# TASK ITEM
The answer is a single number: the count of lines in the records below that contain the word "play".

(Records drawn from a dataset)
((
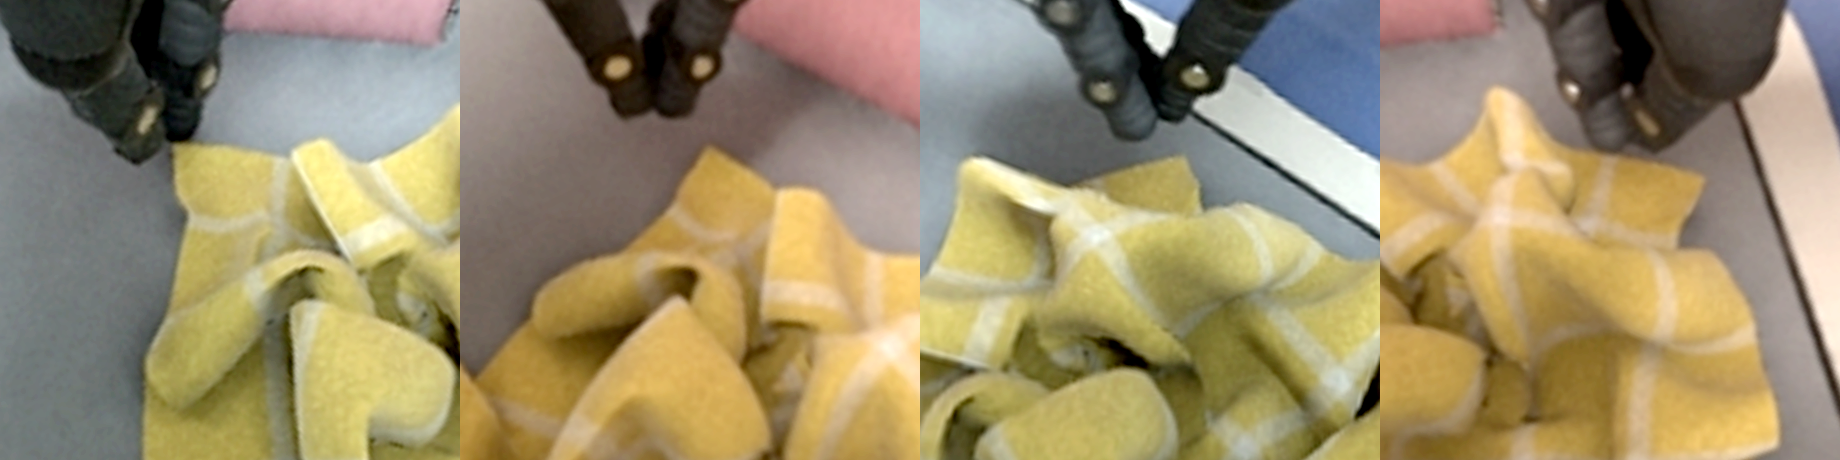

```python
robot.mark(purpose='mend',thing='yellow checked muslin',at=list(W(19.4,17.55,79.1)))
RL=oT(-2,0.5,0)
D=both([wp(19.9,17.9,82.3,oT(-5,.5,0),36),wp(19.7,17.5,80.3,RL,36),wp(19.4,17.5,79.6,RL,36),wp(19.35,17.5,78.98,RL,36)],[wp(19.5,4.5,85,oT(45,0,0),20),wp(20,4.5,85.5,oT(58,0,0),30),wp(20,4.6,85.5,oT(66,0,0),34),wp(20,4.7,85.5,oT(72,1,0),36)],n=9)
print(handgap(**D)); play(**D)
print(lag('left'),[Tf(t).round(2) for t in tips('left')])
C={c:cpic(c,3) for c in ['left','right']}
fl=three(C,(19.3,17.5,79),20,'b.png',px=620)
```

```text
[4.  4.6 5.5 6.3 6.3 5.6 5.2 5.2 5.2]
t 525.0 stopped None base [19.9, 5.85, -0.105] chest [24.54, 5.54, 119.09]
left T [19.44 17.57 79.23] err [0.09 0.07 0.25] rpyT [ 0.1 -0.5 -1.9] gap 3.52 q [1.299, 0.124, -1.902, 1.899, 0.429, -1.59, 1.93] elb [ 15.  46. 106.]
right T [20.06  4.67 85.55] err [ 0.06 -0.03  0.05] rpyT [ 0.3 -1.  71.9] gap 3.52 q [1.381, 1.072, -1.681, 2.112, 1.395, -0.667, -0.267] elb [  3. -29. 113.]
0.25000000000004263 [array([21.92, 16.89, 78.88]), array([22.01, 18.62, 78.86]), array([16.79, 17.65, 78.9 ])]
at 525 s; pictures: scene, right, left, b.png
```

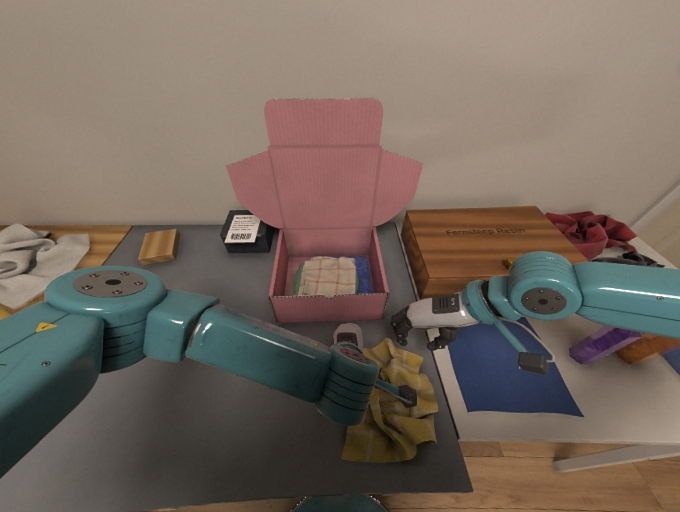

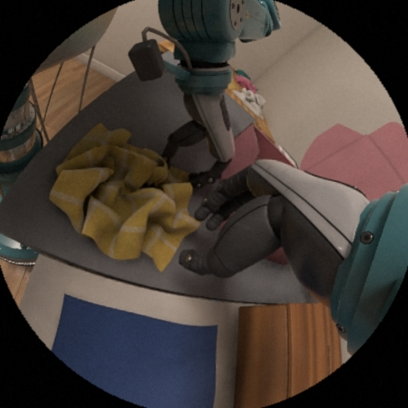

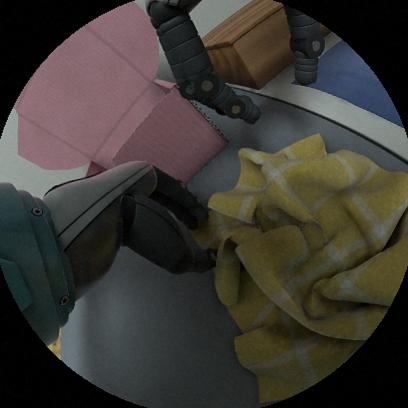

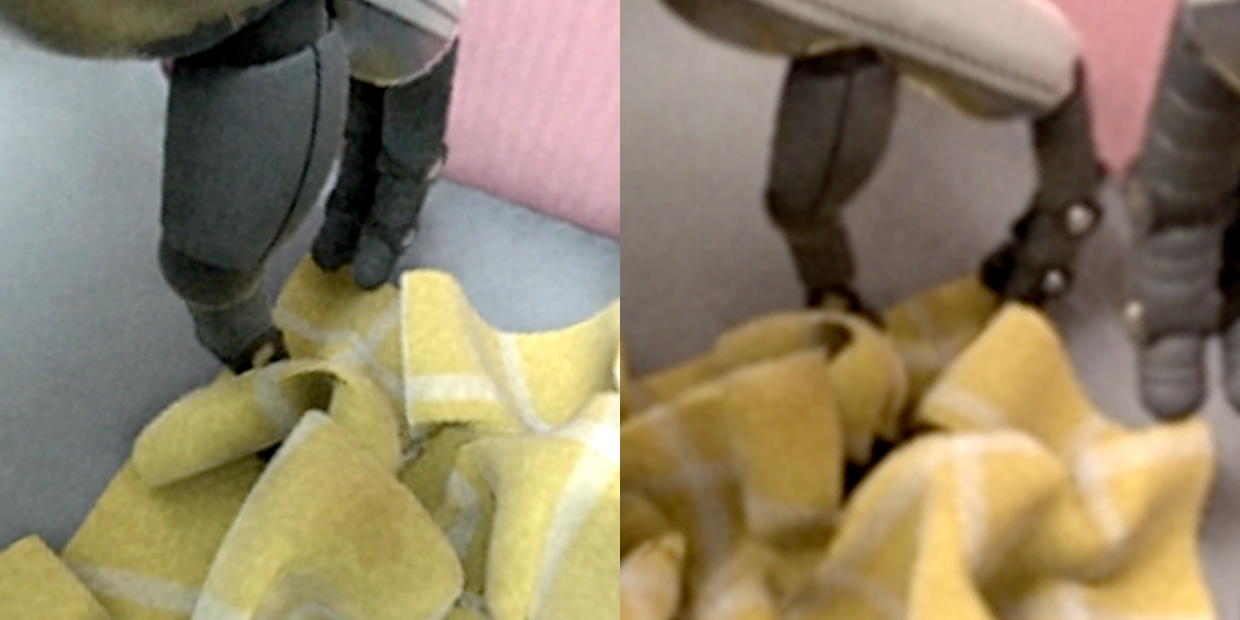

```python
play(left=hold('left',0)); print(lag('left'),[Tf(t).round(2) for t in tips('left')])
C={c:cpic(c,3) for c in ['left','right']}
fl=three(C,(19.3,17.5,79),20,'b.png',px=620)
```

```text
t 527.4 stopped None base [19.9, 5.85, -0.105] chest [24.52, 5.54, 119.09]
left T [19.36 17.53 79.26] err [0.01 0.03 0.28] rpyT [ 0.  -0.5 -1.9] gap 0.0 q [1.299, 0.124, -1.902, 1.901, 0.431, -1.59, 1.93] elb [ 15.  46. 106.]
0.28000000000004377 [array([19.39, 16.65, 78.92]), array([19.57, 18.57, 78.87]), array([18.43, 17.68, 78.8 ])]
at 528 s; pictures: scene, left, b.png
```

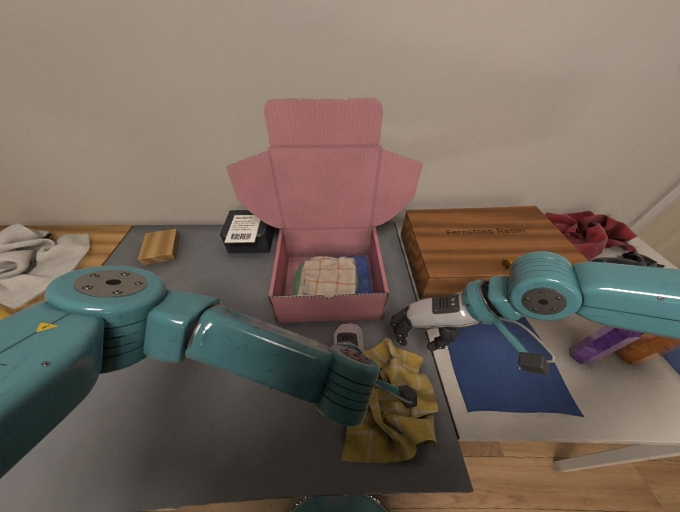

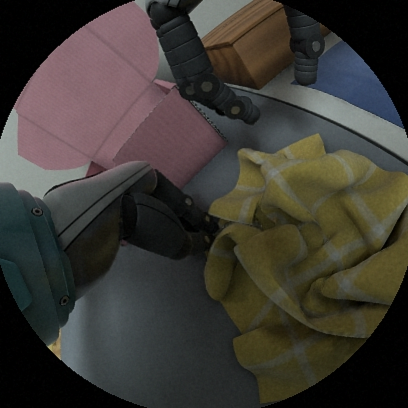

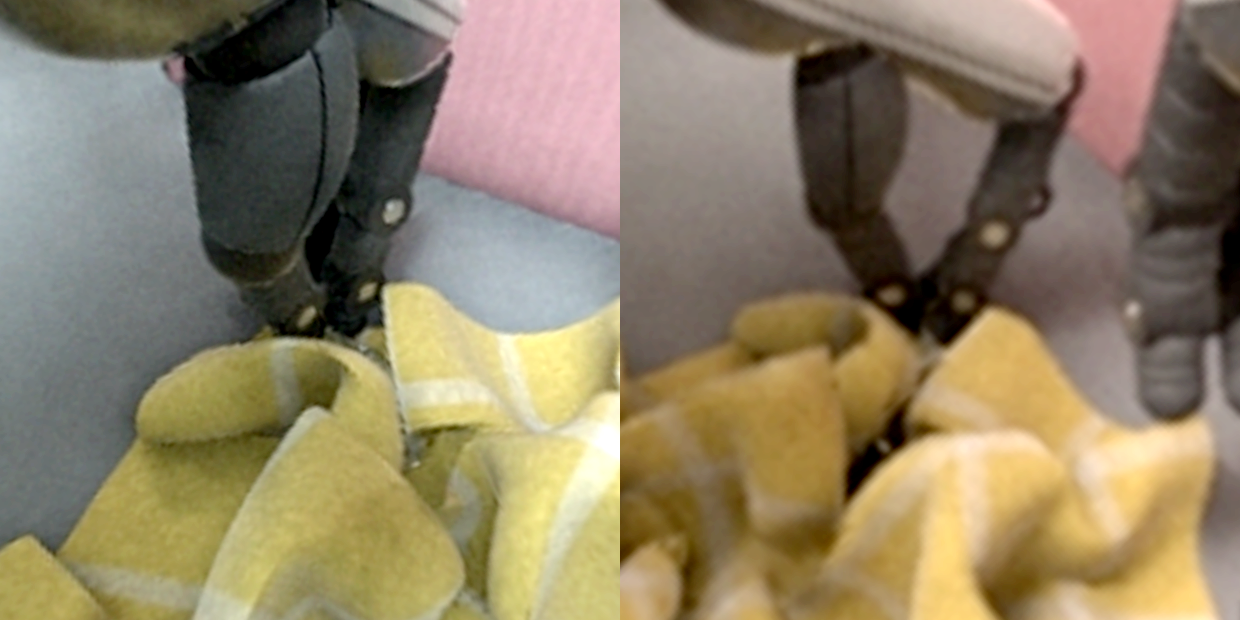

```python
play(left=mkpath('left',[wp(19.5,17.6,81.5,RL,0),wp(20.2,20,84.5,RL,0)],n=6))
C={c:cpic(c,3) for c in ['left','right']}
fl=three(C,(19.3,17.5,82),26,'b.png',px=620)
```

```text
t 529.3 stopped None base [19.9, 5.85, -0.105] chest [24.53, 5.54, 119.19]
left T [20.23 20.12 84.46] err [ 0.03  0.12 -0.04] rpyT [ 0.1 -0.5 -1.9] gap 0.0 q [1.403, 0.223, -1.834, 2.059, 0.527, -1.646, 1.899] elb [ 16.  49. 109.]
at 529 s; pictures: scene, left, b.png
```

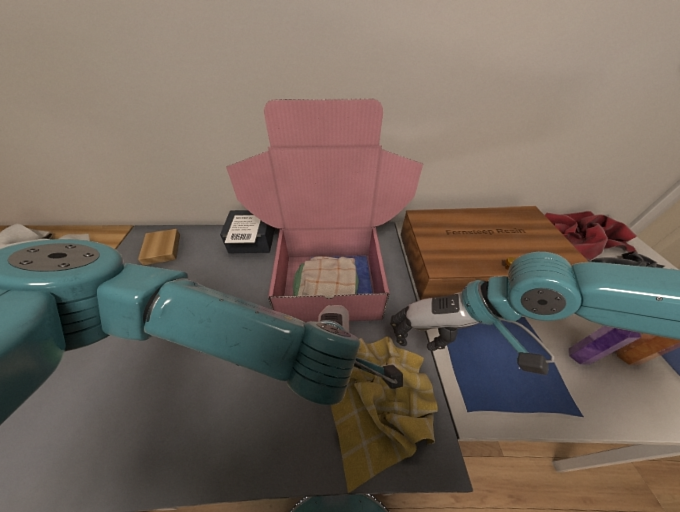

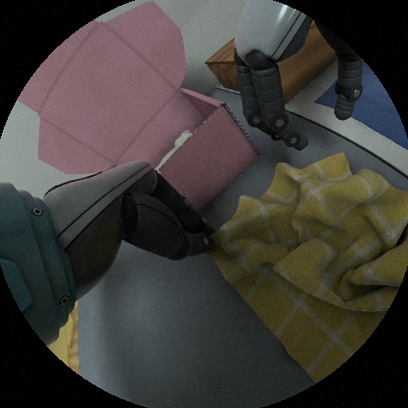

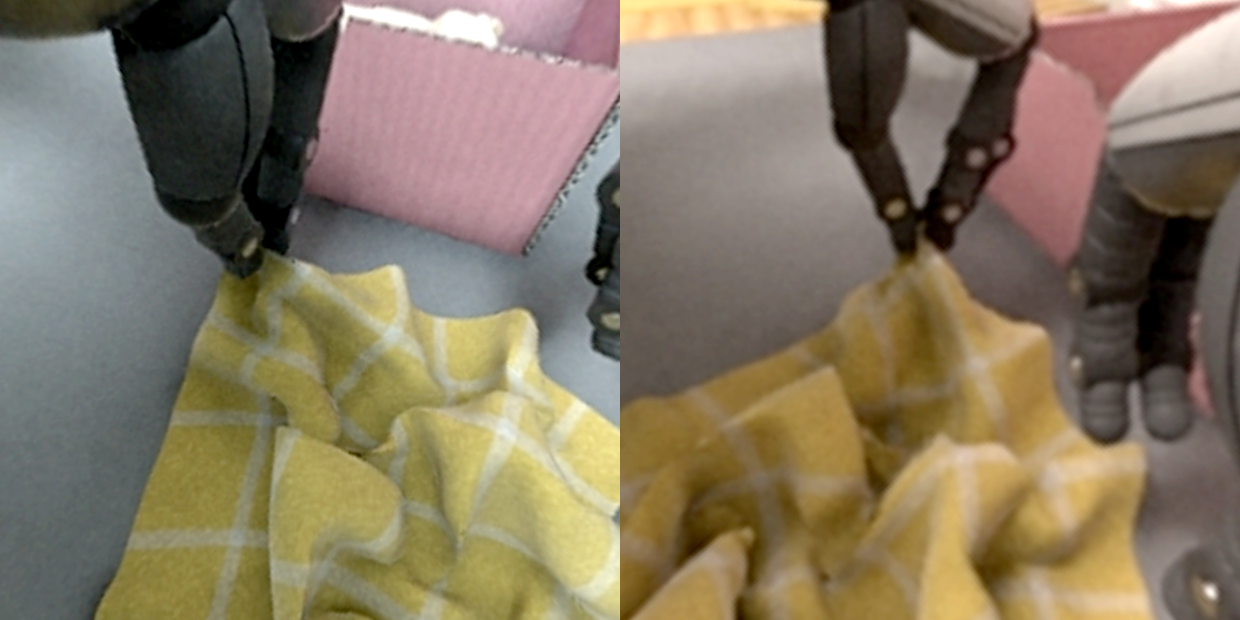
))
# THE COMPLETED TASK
3